Pero, según la definición que nos dio el Papa, la fe no es eso. La fe es reconocer a Dios que viene a la vida de cada uno y nos habla; que nos encomienda una tarea y nos acompaña; que nos enseña a mirar con sus ojos la realidad y a amarla con su misericordia entrañable. Con su ejemplo, Dios Hijo, pone en primera línea el valor de la humildad y la grandeza de lo pequeño; la necesidad de ser delicados y defender lo que da Vida, hasta dar la vida; nos enseña que Dios es Padre y, nuevamente con su ejemplo, nos muestra que su vida es hacer la voluntad del Padre que no es otra que: hacer lo imposible para que nadie se pierda, trabajar para que seamos “uno”, amarnos para que nos amemos, sin ninguna duda de cómo hay que amar… y el fin de esa voluntad y el camino, es que todos demos frutos que desde ahora sepan a vida eterna. Si continuamos contemplando a Dios Hijo, vemos que escucha al Padre y que, si bien no busca el dolor, no huye de Él si de eso depende la liberación de los hombres; perdona, se identifica con lo más pequeños, es Pastor paciente… lava los pies y entrega la vida por Amor. Y nos dice que hagamos lo mismo.
La fe por tanto, no es milagrería, sino querer vivir como Jesús, más aún, querer que Cristo viva en mí, que mi vida sea Cristo. Y entonces, las montañas se mueven. Con Dios de la mano, nos unimos realmente los hermanos y, podemos todo.

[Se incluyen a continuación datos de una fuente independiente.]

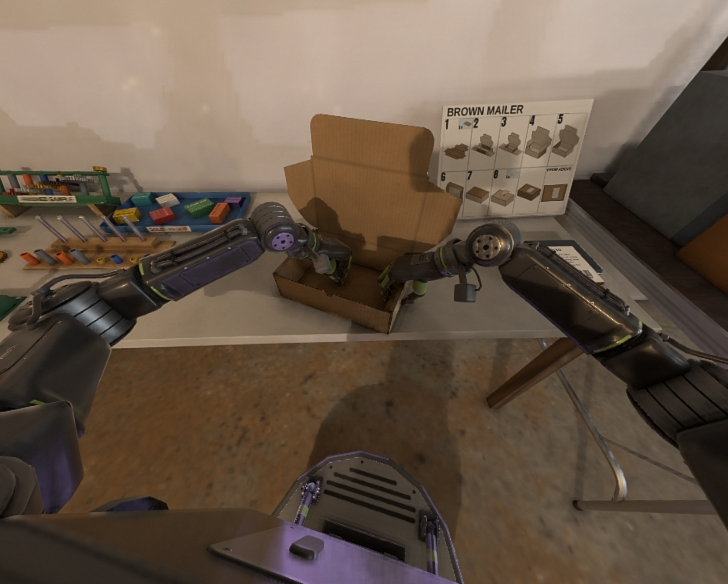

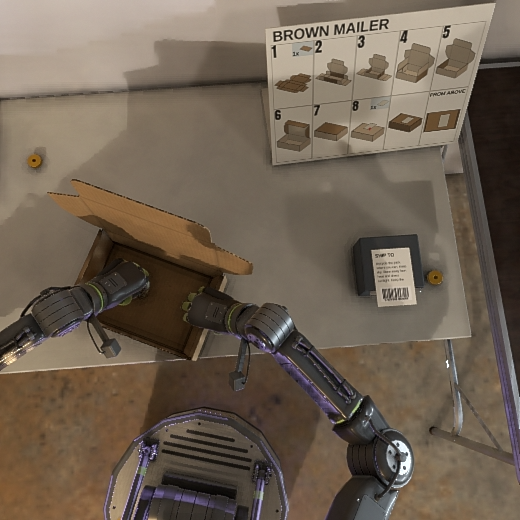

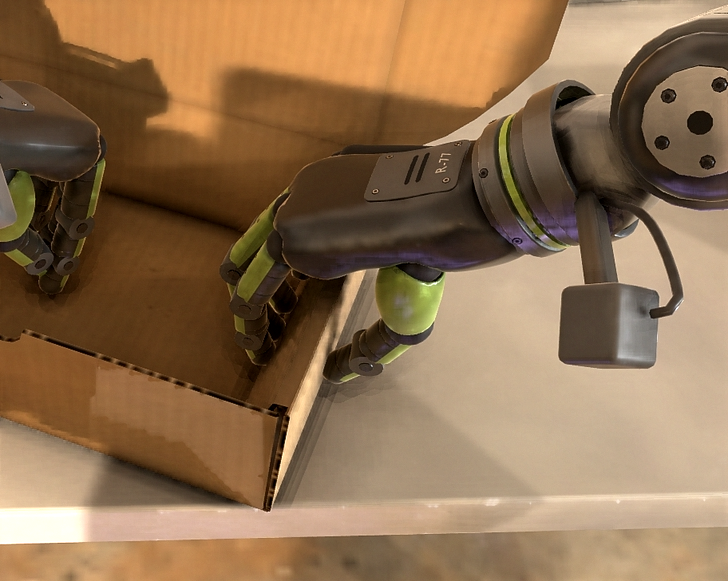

Llegamos entonces a la conclusión de que la fe, es decir, que responder a la presencia de Dios en mi vida, es, dejar de lado el yo para dejar hacer a Dios. En nuestra prepotencia, entorpecemos y llegamos a anular la acción de Dios en nuestra vida. Porque es nuestro criterio el que nos empeñamos en poner en juego y no escuchamos a Dios, y mucho menos le preguntamos para ver qué hacemos. Eso de amar al enemigo, perdonar, poner la otra mejilla, que tu mano derecha no sepa lo que hace tu izquierda, servir y no ser servido, dar la vida… no va con nuestra forma de ser… Claro, y entonces, no hay fe porque no dejo estar a Dios. Y las montañas no se mueven…

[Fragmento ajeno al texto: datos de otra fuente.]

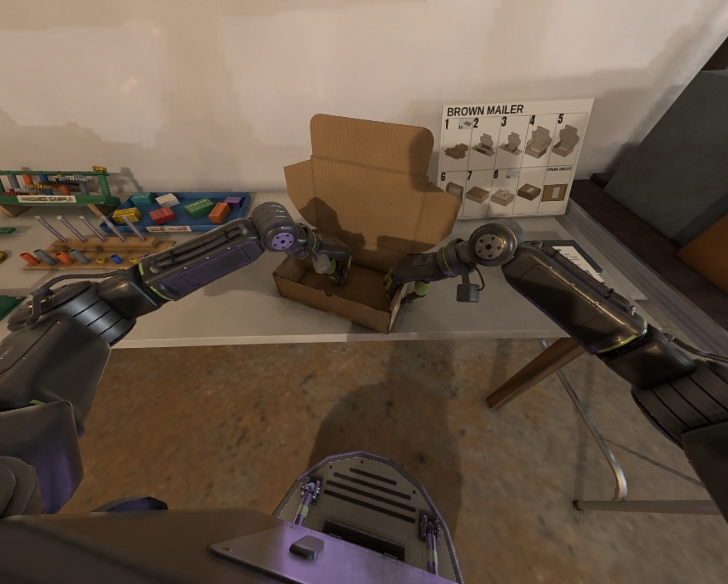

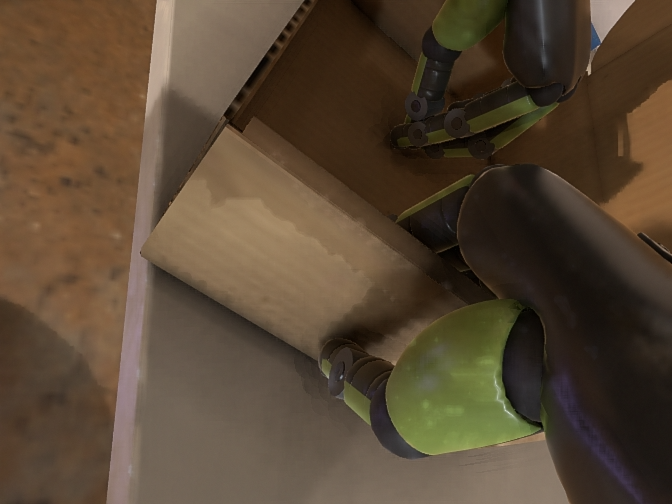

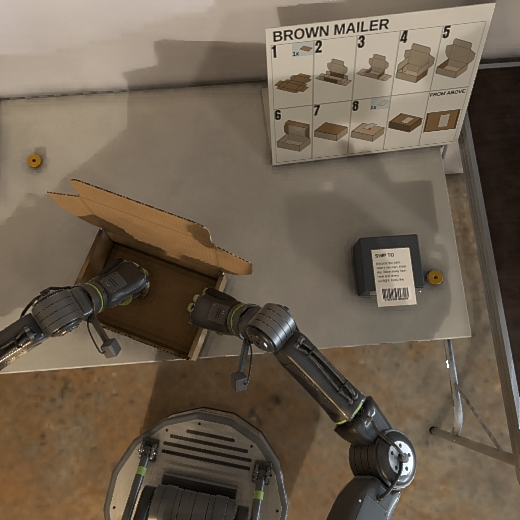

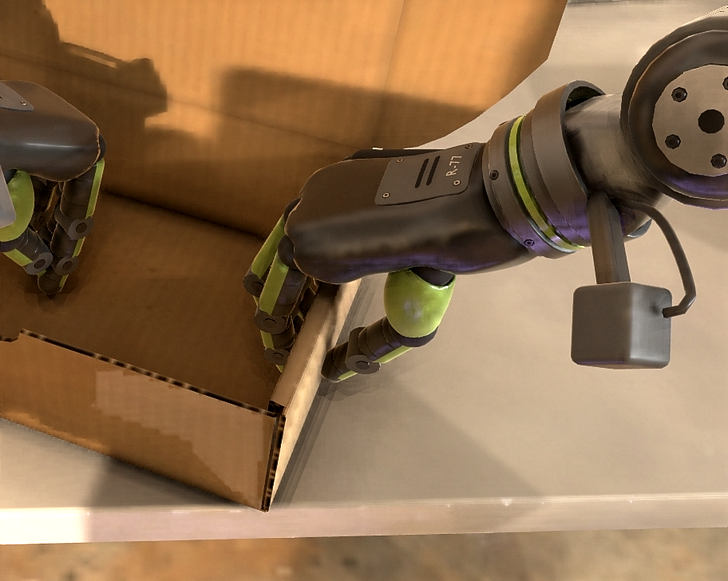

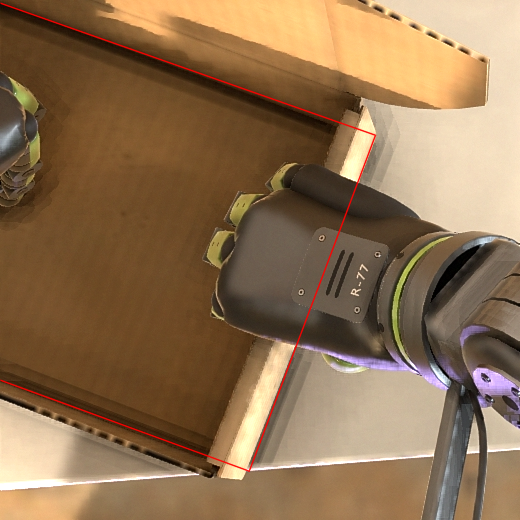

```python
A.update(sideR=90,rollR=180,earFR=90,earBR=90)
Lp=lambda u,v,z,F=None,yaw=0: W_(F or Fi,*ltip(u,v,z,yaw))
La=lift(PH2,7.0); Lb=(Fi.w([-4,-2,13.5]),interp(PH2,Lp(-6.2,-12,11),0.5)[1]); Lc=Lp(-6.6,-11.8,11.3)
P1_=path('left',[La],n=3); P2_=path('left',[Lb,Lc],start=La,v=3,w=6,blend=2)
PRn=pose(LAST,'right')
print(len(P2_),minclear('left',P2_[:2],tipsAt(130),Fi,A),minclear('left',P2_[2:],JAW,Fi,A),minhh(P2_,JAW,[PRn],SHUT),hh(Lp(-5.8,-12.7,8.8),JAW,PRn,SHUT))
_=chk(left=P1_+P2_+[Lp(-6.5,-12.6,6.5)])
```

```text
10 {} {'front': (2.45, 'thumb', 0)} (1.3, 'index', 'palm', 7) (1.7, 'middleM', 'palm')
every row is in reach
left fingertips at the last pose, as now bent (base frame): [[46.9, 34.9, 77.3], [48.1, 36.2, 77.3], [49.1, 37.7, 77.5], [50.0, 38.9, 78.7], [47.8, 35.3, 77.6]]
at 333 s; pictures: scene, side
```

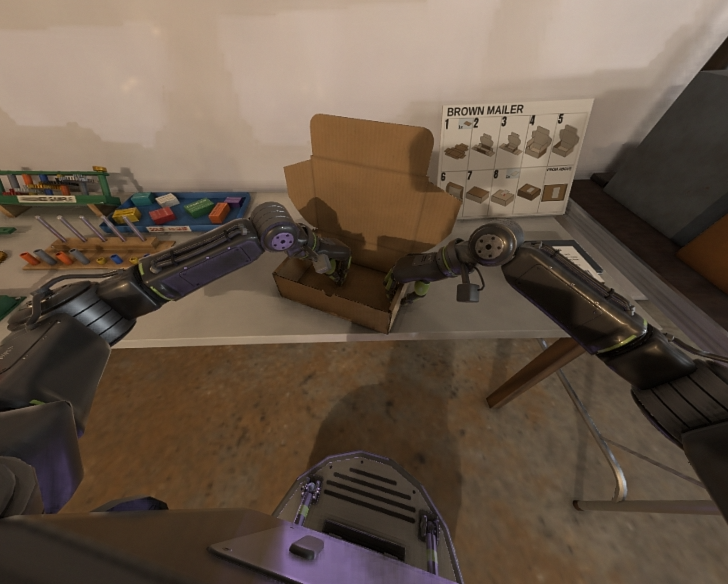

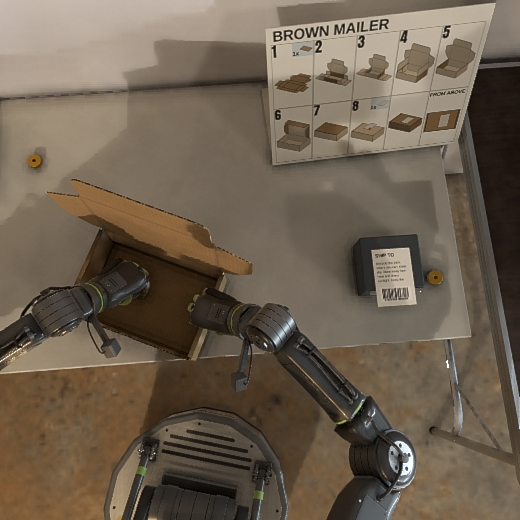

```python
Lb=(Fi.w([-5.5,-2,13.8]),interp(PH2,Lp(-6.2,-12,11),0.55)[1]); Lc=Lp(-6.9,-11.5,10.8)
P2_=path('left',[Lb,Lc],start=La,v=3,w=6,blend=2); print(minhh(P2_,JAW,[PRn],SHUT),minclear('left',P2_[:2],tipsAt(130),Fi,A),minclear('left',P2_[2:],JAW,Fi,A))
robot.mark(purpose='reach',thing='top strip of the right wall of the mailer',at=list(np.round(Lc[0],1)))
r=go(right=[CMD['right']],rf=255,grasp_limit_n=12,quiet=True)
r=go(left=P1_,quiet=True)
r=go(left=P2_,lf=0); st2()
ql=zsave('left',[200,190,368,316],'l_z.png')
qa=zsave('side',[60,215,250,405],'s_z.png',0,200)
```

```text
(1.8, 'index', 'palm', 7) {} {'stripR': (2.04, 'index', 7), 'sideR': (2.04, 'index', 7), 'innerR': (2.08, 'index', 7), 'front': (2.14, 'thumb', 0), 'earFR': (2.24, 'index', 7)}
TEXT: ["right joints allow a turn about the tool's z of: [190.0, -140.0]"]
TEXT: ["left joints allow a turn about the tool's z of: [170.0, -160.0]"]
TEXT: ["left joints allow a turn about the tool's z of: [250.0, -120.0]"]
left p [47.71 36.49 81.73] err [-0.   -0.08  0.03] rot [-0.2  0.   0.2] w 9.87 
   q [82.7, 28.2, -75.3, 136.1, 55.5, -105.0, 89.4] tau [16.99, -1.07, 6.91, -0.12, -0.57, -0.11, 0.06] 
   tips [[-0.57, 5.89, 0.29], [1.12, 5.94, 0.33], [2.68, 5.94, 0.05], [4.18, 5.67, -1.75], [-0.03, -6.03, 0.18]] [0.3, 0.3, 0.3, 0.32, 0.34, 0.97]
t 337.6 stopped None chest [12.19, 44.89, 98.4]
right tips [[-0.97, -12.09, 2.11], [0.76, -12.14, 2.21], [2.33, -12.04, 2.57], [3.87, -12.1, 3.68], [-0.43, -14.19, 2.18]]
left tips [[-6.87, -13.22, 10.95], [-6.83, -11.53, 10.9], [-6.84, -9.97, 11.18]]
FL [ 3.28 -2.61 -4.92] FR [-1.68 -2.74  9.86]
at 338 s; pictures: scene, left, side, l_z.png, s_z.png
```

Porque es Palabra de Dios que la fe mueve montañas. El amor, el servicio, la misericordia, la fraternidad… Igual que el mal crea un pecado estructural que supera al ser humano y brotan de él barbaridades maléficas… de un mundo en el que se deja a Dios que esté presente porque vivimos la fe, la explosión de vida y la primavera existencial envuelven la vida del hombre. Y Dios actúa y hace milagros. Y mueve montañas…

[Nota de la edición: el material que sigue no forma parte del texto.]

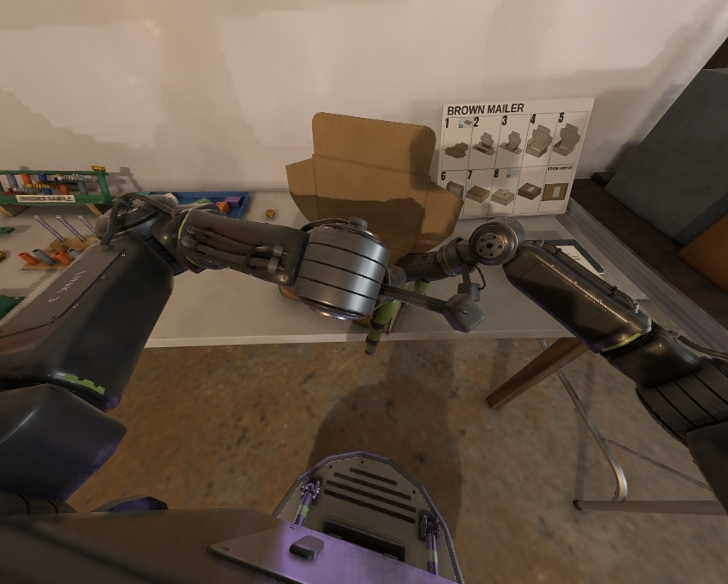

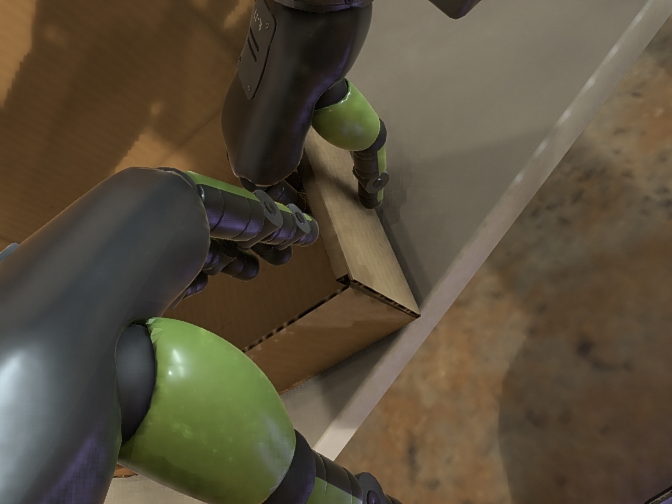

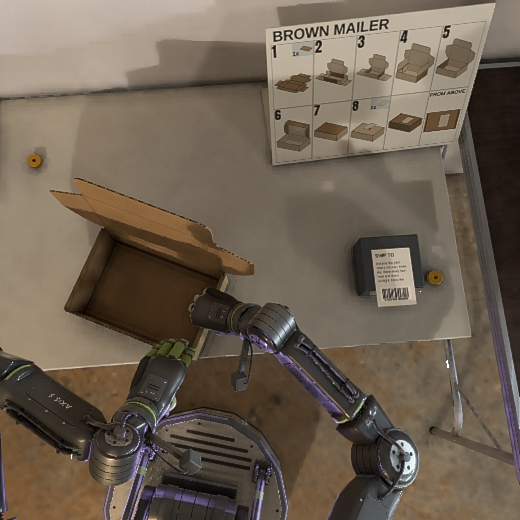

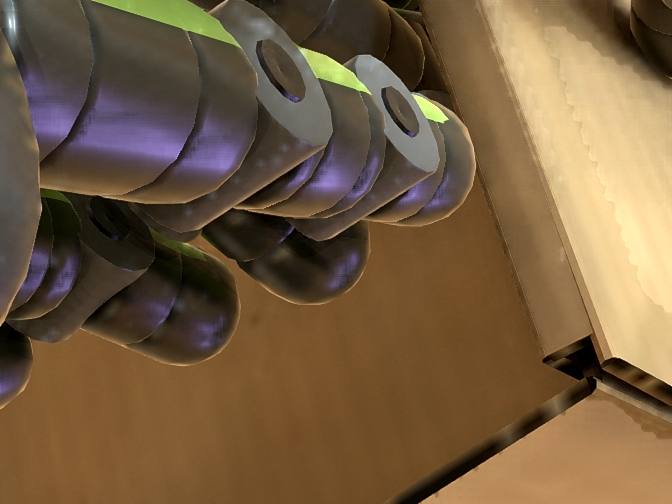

Es interesante que contemplemos el diálogo de Jesús con un padre que le pide que cure a su hijo (Mc9, 22b-24) “Si algo puedes, ten compasión de nosotros y ayúdanos. Jesús replicó: ¿Si puedo? Todo es posible al que tiene fe. Entonces, el padre del muchacho se puso a gritar: Creo, pero ayuda mi falta de fe”
“¿Si puedo?” dice Jesús, ¡claro que puede! Pero nosotros no podemos dudarlo. Lo mismo le pasa a Pedro cuando empieza a ir hacia Jesús sobre las aguas… cuando Pedro siente la fuerza del viento, le entra miedo, duda y comienza a hundirse…entonces, Pedro grita “Señor, sálvame” (Mt14, 30)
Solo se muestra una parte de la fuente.